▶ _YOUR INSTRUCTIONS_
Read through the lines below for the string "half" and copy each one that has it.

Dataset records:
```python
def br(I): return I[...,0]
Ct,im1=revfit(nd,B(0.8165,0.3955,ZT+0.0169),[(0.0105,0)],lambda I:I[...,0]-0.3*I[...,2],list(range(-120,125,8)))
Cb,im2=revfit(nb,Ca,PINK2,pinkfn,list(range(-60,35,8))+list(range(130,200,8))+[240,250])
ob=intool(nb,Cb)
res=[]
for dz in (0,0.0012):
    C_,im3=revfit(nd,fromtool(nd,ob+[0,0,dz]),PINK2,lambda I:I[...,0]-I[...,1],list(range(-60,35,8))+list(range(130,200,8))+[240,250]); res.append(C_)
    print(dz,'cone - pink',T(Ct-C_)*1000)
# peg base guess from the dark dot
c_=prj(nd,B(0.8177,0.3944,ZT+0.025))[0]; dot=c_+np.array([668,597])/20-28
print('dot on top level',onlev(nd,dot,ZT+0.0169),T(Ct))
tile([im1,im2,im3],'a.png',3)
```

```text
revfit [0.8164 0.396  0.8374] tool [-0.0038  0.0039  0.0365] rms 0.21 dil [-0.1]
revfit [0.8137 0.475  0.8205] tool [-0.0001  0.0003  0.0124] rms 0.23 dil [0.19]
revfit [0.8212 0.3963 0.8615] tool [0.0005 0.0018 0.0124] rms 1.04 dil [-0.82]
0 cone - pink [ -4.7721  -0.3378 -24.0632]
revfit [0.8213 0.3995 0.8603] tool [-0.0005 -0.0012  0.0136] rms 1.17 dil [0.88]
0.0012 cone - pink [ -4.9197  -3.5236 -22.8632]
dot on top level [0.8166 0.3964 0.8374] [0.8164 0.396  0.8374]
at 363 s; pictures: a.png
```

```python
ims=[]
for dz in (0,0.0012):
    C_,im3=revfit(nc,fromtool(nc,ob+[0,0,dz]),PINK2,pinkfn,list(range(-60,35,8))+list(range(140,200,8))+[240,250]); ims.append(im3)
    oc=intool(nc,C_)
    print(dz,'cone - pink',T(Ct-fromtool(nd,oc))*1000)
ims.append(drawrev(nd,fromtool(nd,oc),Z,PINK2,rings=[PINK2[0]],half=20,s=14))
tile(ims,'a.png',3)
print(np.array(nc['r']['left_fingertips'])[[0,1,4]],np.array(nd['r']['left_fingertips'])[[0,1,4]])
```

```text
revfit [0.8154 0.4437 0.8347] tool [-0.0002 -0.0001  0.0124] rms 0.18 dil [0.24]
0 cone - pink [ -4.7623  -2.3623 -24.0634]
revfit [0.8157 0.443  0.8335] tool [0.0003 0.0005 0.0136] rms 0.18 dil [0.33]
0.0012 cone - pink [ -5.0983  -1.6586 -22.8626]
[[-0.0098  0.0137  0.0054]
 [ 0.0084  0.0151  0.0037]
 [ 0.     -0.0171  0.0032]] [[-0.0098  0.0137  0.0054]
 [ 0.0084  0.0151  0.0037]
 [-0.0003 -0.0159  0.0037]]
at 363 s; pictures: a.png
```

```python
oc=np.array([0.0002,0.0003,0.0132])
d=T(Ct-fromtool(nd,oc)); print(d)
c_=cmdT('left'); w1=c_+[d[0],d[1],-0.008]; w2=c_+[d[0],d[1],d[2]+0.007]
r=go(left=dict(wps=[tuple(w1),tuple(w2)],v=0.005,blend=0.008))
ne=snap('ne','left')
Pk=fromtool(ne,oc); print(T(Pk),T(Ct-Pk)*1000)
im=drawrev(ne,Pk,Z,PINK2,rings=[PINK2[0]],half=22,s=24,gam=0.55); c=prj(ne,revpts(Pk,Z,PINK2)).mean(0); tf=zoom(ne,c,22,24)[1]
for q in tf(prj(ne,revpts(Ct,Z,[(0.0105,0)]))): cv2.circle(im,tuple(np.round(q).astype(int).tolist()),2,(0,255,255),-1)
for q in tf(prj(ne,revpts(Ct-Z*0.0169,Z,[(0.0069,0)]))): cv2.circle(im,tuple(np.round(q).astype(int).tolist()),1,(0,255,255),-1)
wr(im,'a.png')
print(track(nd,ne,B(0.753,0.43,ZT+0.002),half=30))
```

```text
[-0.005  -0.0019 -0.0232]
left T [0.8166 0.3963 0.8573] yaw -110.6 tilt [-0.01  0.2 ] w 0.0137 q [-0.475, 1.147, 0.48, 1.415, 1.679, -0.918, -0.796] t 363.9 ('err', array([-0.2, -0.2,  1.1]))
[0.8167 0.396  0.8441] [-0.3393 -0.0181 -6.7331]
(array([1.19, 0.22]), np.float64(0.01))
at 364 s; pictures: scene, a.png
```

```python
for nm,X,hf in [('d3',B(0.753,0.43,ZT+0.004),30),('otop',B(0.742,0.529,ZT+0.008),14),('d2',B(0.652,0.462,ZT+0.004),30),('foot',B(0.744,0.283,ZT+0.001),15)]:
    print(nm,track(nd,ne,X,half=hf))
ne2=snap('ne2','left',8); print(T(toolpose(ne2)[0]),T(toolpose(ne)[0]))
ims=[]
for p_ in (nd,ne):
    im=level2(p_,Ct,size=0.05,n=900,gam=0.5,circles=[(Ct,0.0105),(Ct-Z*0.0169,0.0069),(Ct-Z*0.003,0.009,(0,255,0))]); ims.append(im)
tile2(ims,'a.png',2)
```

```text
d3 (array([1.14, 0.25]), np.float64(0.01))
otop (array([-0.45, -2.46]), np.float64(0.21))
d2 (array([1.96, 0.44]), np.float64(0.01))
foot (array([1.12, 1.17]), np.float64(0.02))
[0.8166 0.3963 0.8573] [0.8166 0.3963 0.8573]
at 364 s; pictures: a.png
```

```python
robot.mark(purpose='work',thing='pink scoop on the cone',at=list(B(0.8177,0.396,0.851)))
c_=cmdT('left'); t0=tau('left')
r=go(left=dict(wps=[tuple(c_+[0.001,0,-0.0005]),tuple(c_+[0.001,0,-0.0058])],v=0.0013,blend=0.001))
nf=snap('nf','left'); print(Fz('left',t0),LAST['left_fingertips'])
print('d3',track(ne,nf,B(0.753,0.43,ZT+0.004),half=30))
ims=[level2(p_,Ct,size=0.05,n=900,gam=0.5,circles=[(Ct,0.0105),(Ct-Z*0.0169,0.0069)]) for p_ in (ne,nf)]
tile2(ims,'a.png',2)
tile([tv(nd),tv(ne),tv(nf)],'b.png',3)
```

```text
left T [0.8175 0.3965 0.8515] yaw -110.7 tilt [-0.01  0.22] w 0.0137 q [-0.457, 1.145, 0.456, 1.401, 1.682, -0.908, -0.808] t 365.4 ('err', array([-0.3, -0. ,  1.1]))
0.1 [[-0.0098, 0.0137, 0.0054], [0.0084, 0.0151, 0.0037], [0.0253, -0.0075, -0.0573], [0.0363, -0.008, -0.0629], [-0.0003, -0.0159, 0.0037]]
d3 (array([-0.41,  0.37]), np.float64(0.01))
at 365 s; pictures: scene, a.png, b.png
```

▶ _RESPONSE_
ims.append(drawrev(nd,fromtool(nd,oc),Z,PINK2,rings=[PINK2[0]],half=20,s=14))
im=drawrev(ne,Pk,Z,PINK2,rings=[PINK2[0]],half=22,s=24,gam=0.55); c=prj(ne,revpts(Pk,Z,PINK2)).mean(0); tf=zoom(ne,c,22,24)[1]
print(track(nd,ne,B(0.753,0.43,ZT+0.002),half=30))
    print(nm,track(nd,ne,X,half=hf))
print('d3',track(ne,nf,B(0.753,0.43,ZT+0.004),half=30))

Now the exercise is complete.